Mozart when only four years old played the piano wonderfully. He also wrote music—composing, it is called—for others to play.
Mozart’s father and sister played very well, so the three went on a concert tour. Mozart, the boy wonder, played before the empress, and everywhere he went he was treated like a prince, petted and praised and given parties and presents.
Then he grew up and married, and ever after he had the hardest kind of a time trying to make a living. He composed all sorts of things, plays with music called operas, and symphonies, which are written for whole orchestras to play; but he made so little money that when he died he had to be buried where they put people who were too poor to have a grave for themselves alone. People afterward thought it a shame that such a great composer should have no monument over his grave, but then it was too late to find where he was buried.

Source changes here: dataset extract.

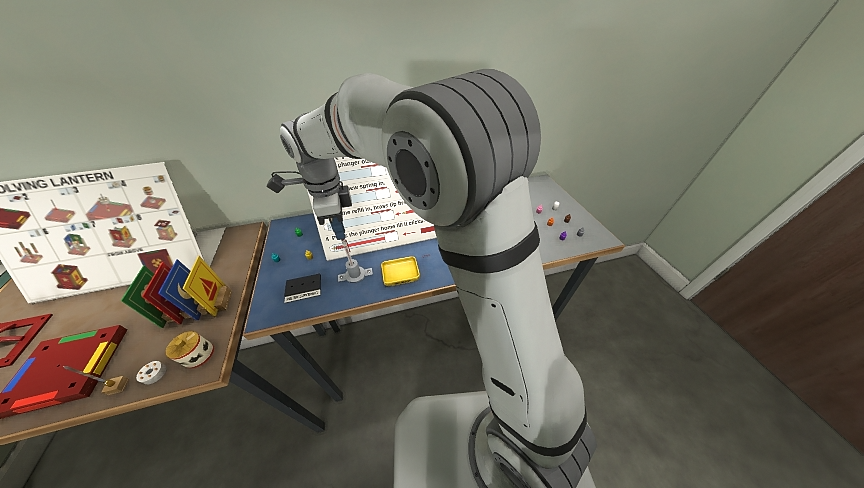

A monument was put up, but to this day no one knows where Mozart’s body lies.
A German named Beethoven had read thestories of the boy wonder, Mozart, and he thought he, too, would like to have a boy wonder to play before kings and queens. So when his son Louis was only five years old he kept the boy practising long hours at the piano until he became so tired that the tears ran down his cheeks. But Louis Beethoven, or Ludwig, as he was called in German, finally came to be one of the greatest musicians that have ever lived. He could sit at the piano and make up the most beautiful music as he went along—improvise, as it is called—but he was never satisfied with it when written down. Time and time again he would scratch out and rewrite his music until it had been rewritten often a dozen times.

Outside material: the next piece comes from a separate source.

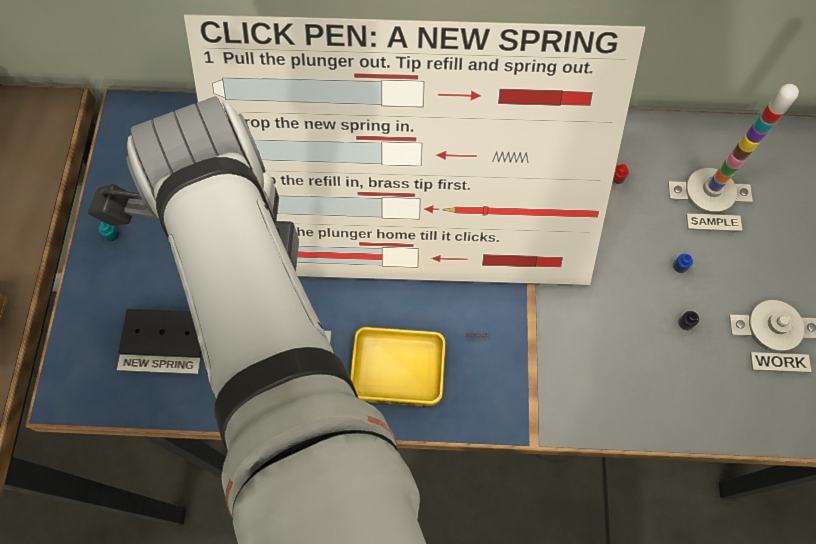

But Beethoven’s hearing began to grow dull. He was worried that he might lose it entirely—a terrible thing to happen to any one, but to one whose hearing was his fortune nothing could be worse. And at last he did become deaf. This loss of his hearing made Beethoven hopelessly sad and bad-tempered, cross with everything and everybody. Nevertheless, he didn’t give up; he kept on composing just the same, even after he could no longer hear what he had written.

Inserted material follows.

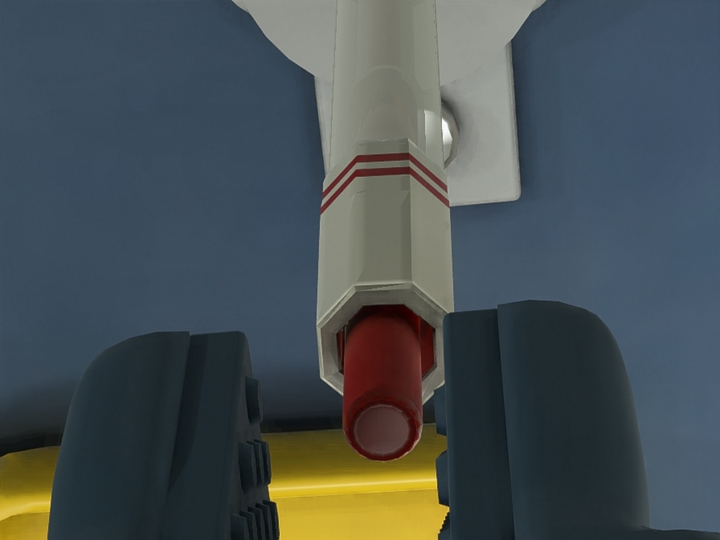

Another great and unusual German musician named Wagner lived until 1883. Though he practised all his life, he never could play very well. But he composed the most wonderfuloperas that have ever been written, and he wrote not only the music but the words, too. He took old myths and fairy-tales and made them into plays to be sung to music. At first some people made fun of his music, for it seemed to them so noisy and “slam-bangy” and without tune. But people now make fun of those “some people” who don’t like it!
I have told you in other places of painters and poets, of architects and wise men, of kings and heroes, of wars and troubles. I have put this story of music of all ages in one chapter which I have tucked in here between the acts, to give you a rest for a moment from wars and rumors of wars.
When I was a boy I never heard any great musicians play. Now you and I can turn on the phonograph any time and hear the music of Palestrina or Mozart, of Beethoven or Wagner, of dozens of other masters, played or sung to us whenever we wish; the greatest musicians become our slaves. No caliph in the “Arabian Nights” could command such service to his pleasure!